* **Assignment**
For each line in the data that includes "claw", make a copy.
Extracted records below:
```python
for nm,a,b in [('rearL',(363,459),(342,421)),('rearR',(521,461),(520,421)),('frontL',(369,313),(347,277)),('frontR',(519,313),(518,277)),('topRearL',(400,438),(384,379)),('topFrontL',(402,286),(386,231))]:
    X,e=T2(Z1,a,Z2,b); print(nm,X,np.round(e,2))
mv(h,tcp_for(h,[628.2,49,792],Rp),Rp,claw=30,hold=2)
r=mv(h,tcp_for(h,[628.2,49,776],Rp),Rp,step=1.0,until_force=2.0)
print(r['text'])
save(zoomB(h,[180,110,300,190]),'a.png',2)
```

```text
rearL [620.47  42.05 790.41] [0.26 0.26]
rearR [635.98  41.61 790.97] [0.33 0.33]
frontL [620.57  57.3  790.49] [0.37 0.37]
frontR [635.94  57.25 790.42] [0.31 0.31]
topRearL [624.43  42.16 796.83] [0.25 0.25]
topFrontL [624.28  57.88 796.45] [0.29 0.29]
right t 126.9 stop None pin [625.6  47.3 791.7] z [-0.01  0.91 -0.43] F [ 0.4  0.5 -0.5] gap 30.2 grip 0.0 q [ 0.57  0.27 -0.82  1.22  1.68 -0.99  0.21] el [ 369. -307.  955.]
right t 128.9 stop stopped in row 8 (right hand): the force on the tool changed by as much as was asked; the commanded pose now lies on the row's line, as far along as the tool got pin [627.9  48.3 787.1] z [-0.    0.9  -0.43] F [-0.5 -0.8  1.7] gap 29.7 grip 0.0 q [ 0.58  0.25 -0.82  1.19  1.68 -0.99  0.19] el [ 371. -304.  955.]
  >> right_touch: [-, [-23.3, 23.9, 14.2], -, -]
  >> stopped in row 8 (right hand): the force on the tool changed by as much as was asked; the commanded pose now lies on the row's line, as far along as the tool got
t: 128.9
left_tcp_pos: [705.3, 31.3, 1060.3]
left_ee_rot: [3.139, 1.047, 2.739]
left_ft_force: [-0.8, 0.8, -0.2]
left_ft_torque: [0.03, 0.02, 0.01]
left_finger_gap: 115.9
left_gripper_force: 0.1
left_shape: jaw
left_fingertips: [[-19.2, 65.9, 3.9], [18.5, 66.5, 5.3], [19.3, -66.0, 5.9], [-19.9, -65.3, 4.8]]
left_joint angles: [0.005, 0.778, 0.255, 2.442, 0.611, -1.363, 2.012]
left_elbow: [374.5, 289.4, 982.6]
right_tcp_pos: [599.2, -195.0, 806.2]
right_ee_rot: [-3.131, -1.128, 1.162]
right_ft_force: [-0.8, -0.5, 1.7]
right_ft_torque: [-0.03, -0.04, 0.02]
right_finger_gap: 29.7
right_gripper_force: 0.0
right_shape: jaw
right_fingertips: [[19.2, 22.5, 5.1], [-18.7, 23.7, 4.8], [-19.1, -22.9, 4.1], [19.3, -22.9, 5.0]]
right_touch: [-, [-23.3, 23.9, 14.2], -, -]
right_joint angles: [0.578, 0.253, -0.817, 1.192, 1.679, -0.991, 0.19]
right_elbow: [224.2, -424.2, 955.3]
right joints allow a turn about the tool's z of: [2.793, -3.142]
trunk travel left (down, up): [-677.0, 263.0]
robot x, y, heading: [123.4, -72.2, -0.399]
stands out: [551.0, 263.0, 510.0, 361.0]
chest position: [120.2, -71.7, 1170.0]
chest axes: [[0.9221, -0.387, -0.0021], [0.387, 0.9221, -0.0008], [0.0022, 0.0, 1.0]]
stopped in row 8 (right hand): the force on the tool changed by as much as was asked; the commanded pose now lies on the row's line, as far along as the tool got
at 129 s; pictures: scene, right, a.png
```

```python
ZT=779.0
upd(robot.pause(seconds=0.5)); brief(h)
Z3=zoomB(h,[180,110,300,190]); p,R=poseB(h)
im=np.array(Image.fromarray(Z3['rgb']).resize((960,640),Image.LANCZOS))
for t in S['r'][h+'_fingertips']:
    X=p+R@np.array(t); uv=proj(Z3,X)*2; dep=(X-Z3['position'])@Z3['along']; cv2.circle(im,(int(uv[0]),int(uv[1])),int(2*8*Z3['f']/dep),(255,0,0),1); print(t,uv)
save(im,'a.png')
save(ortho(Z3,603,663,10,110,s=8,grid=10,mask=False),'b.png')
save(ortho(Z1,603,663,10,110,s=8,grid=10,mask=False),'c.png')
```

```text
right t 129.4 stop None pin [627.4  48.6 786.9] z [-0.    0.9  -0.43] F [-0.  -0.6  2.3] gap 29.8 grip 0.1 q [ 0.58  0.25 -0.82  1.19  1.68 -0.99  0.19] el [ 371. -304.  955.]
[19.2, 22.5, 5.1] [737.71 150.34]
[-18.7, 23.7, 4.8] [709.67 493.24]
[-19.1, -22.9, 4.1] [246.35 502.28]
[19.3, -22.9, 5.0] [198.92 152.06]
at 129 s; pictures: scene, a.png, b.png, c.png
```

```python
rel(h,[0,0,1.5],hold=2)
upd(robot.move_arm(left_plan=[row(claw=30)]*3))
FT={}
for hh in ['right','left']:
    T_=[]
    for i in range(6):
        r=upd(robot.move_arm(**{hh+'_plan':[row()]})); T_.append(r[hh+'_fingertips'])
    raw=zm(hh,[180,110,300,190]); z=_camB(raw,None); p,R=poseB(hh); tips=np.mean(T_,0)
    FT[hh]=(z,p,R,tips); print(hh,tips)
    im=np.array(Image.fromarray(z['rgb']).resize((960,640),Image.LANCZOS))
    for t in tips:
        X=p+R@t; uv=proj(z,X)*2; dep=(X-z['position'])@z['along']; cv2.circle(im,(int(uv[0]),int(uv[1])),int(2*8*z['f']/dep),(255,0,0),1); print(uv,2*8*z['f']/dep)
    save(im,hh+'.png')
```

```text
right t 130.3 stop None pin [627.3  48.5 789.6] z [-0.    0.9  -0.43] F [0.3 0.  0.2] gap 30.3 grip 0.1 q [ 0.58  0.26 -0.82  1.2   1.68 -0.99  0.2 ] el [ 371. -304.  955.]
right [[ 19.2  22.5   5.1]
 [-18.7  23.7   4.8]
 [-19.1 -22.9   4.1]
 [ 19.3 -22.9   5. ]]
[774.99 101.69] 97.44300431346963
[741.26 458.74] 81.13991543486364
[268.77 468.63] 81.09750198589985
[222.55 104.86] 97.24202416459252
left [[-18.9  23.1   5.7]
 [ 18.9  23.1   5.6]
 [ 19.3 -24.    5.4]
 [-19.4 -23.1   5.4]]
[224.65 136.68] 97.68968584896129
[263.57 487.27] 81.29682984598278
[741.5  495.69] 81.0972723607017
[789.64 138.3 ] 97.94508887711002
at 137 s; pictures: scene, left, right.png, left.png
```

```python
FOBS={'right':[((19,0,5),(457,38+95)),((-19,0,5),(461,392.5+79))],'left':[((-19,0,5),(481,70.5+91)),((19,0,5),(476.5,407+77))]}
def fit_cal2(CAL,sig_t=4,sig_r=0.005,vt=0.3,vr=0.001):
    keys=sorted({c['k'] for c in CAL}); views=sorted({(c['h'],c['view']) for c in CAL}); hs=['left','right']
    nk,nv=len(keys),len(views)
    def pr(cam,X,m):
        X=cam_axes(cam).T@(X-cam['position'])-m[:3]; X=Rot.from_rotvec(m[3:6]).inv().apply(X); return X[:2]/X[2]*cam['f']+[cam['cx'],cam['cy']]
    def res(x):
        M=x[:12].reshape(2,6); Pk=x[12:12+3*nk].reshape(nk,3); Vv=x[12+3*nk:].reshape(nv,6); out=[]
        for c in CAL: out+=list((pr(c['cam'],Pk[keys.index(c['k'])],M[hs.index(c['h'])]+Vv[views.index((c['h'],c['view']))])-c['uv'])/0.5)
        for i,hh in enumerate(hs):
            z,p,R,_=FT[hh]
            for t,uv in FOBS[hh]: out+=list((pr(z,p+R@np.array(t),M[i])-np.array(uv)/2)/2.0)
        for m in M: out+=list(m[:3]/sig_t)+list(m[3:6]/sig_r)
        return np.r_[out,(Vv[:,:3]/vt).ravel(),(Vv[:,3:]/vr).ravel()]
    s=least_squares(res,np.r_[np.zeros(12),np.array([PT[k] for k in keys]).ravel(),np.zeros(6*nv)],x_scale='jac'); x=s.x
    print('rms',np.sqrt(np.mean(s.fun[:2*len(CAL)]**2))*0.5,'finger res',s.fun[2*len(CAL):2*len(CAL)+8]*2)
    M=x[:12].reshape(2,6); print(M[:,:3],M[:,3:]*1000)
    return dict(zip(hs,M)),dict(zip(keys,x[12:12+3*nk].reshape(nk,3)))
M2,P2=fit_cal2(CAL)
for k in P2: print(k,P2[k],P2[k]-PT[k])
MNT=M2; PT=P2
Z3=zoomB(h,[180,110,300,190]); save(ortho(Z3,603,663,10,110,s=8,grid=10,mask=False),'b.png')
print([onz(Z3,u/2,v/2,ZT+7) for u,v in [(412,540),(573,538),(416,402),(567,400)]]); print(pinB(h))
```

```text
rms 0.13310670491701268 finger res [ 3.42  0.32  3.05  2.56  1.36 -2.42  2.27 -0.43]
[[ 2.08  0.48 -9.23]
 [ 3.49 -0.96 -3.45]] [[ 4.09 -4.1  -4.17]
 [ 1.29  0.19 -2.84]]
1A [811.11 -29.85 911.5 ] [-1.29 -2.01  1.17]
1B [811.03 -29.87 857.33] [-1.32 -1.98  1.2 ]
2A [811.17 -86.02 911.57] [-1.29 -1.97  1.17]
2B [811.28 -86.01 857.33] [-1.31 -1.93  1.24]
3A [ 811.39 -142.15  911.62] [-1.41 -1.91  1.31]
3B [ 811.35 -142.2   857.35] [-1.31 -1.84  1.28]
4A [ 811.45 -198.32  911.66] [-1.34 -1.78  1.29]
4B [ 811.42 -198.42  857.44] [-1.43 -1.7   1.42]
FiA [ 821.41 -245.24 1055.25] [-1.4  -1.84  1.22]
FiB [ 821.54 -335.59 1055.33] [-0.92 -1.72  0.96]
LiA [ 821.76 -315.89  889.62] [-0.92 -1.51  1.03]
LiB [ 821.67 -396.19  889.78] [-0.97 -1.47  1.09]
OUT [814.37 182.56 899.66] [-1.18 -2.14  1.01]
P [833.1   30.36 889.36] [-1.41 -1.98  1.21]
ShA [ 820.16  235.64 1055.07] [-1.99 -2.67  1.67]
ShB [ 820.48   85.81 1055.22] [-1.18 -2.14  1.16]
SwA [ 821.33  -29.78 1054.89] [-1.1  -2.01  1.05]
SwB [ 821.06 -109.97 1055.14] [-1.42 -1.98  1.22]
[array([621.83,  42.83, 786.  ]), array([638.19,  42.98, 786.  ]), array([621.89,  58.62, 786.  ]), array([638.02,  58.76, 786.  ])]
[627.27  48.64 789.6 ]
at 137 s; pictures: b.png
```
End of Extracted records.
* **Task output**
mv(h,tcp_for(h,[628.2,49,792],Rp),Rp,claw=30,hold=2)
upd(robot.move_arm(left_plan=[row(claw=30)]*3))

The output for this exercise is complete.